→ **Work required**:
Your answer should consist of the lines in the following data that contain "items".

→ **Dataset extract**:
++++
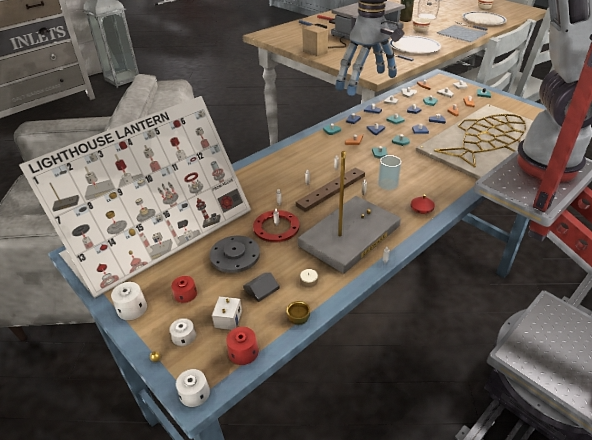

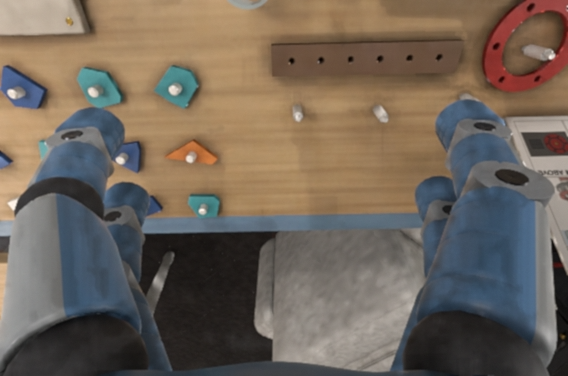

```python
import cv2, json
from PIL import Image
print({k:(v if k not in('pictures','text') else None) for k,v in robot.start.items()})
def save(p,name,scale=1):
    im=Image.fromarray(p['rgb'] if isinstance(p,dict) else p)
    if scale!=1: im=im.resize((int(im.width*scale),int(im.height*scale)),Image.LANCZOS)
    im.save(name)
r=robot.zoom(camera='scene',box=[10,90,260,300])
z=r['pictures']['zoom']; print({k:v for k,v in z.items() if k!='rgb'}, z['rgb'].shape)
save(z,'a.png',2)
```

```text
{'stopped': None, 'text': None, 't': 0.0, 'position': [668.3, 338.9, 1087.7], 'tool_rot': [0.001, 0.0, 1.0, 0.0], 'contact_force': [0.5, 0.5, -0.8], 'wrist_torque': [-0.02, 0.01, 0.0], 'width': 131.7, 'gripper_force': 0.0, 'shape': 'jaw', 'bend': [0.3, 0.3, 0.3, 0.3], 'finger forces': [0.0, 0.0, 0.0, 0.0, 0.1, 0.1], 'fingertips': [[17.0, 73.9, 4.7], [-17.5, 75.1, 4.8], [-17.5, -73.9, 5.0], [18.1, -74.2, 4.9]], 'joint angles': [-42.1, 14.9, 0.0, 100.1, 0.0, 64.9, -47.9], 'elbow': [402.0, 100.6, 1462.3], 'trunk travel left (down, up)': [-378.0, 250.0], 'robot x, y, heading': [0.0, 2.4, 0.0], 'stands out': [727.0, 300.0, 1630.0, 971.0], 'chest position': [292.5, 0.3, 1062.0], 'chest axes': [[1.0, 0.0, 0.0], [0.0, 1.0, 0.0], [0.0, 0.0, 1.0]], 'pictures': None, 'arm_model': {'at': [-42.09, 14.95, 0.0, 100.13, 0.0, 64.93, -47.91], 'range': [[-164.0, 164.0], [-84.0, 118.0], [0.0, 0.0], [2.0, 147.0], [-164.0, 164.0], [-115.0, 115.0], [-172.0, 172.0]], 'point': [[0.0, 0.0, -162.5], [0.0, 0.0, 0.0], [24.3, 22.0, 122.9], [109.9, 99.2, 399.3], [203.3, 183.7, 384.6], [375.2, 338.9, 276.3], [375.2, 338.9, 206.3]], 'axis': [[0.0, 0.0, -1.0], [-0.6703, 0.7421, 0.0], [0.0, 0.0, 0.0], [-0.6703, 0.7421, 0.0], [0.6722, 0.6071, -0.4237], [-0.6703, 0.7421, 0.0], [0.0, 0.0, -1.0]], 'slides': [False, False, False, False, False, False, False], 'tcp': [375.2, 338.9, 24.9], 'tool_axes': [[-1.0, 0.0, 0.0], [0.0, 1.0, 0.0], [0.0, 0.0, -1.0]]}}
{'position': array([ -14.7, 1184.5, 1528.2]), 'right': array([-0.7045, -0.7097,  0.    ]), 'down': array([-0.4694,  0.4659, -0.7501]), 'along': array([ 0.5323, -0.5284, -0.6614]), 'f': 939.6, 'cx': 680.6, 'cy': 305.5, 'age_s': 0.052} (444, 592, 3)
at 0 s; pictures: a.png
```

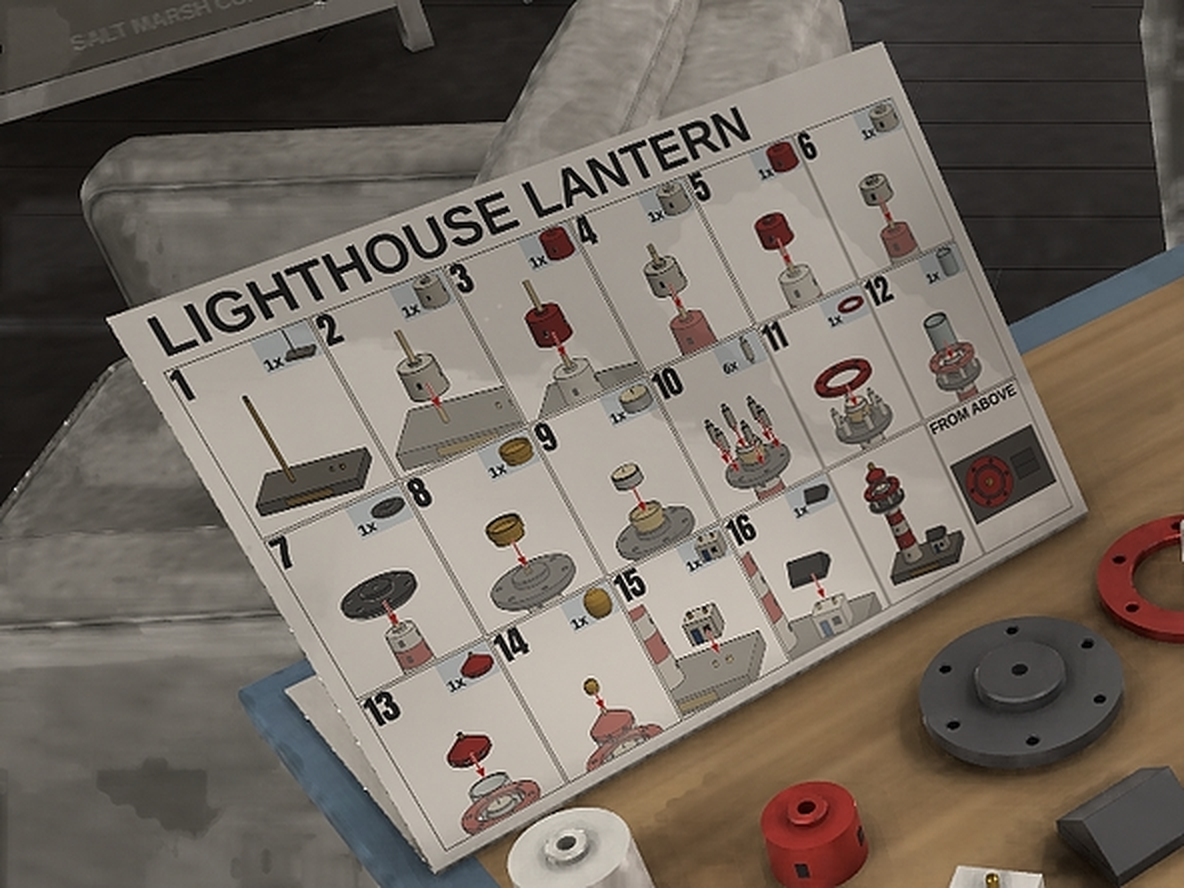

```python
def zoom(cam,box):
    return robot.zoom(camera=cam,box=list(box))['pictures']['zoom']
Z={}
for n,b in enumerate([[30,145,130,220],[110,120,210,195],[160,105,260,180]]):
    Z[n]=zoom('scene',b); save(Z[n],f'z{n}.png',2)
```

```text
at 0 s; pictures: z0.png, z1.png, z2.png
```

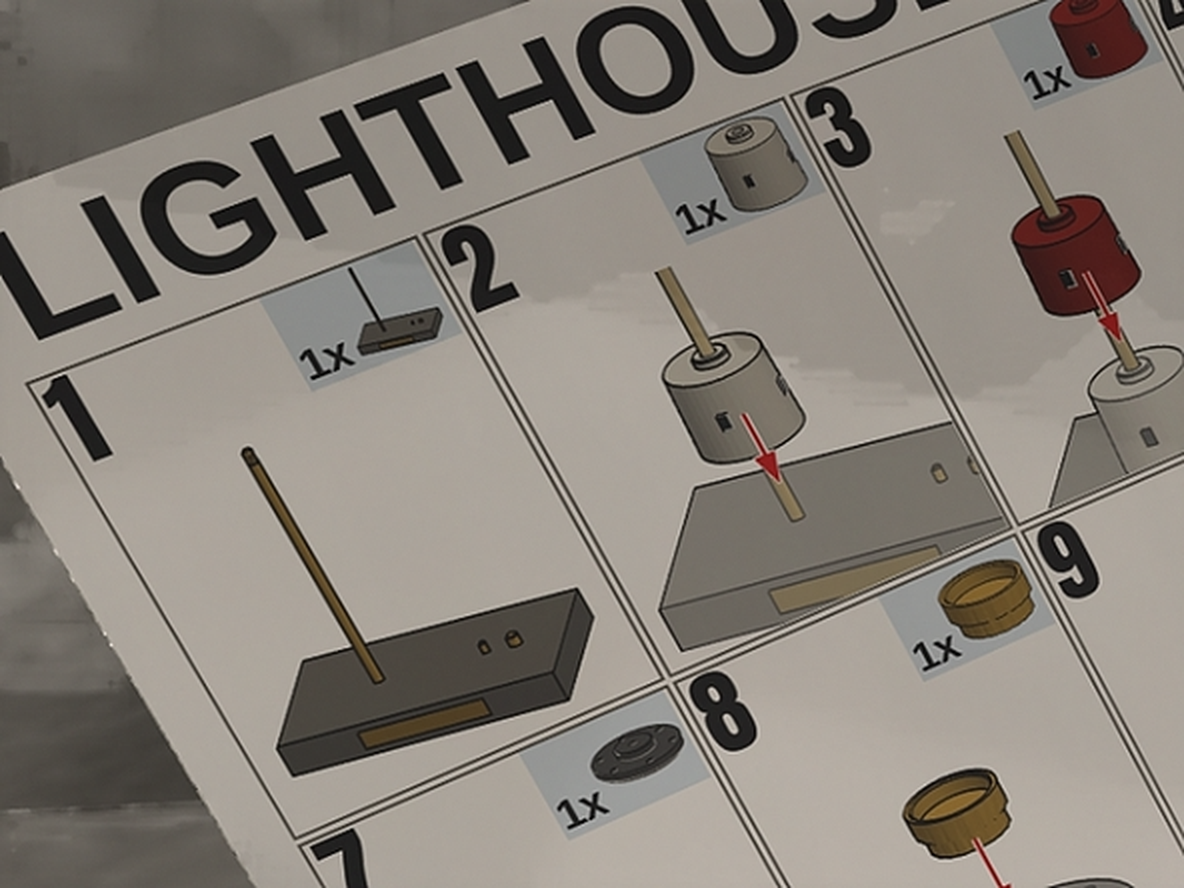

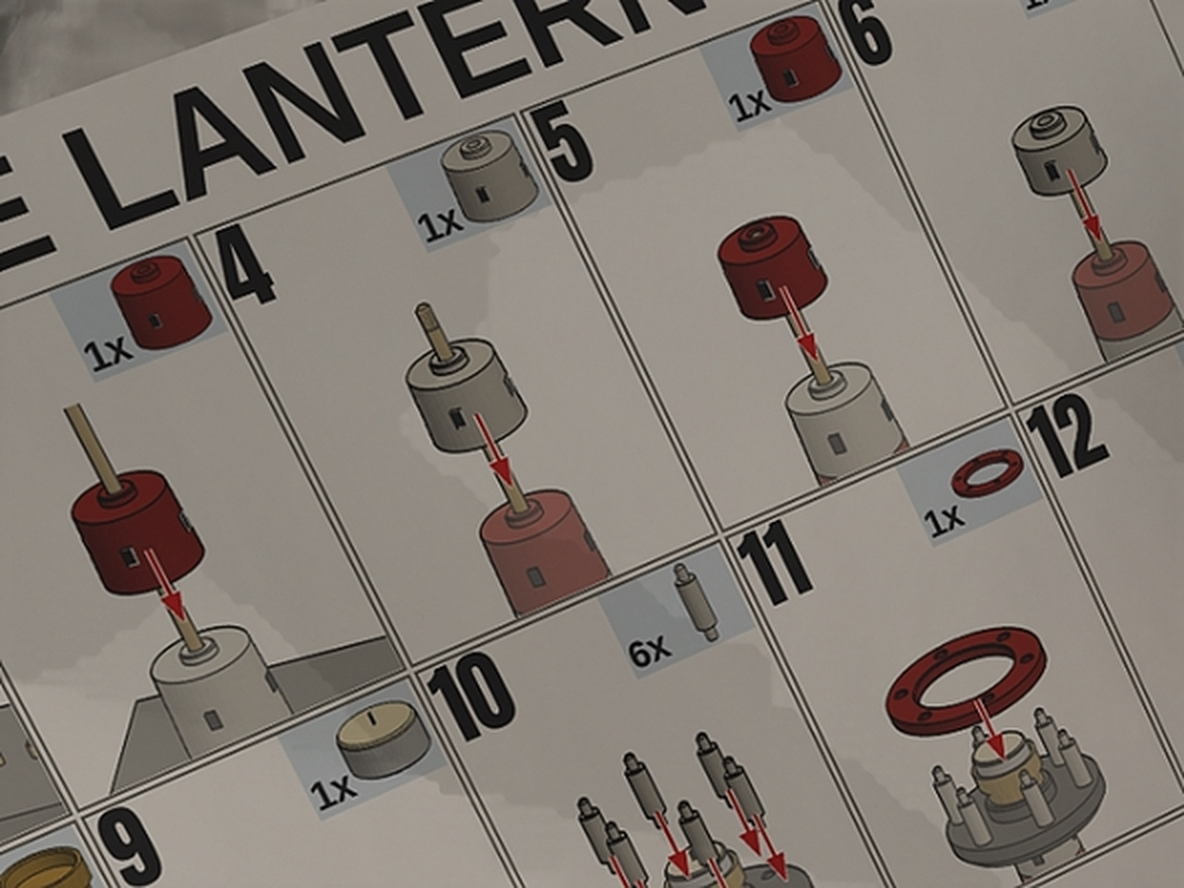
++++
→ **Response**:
print({k:(v if k not in('pictures','text') else None) for k,v in robot.start.items()})
z=r['pictures']['zoom']; print({k:v for k,v in z.items() if k!='rgb'}, z['rgb'].shape)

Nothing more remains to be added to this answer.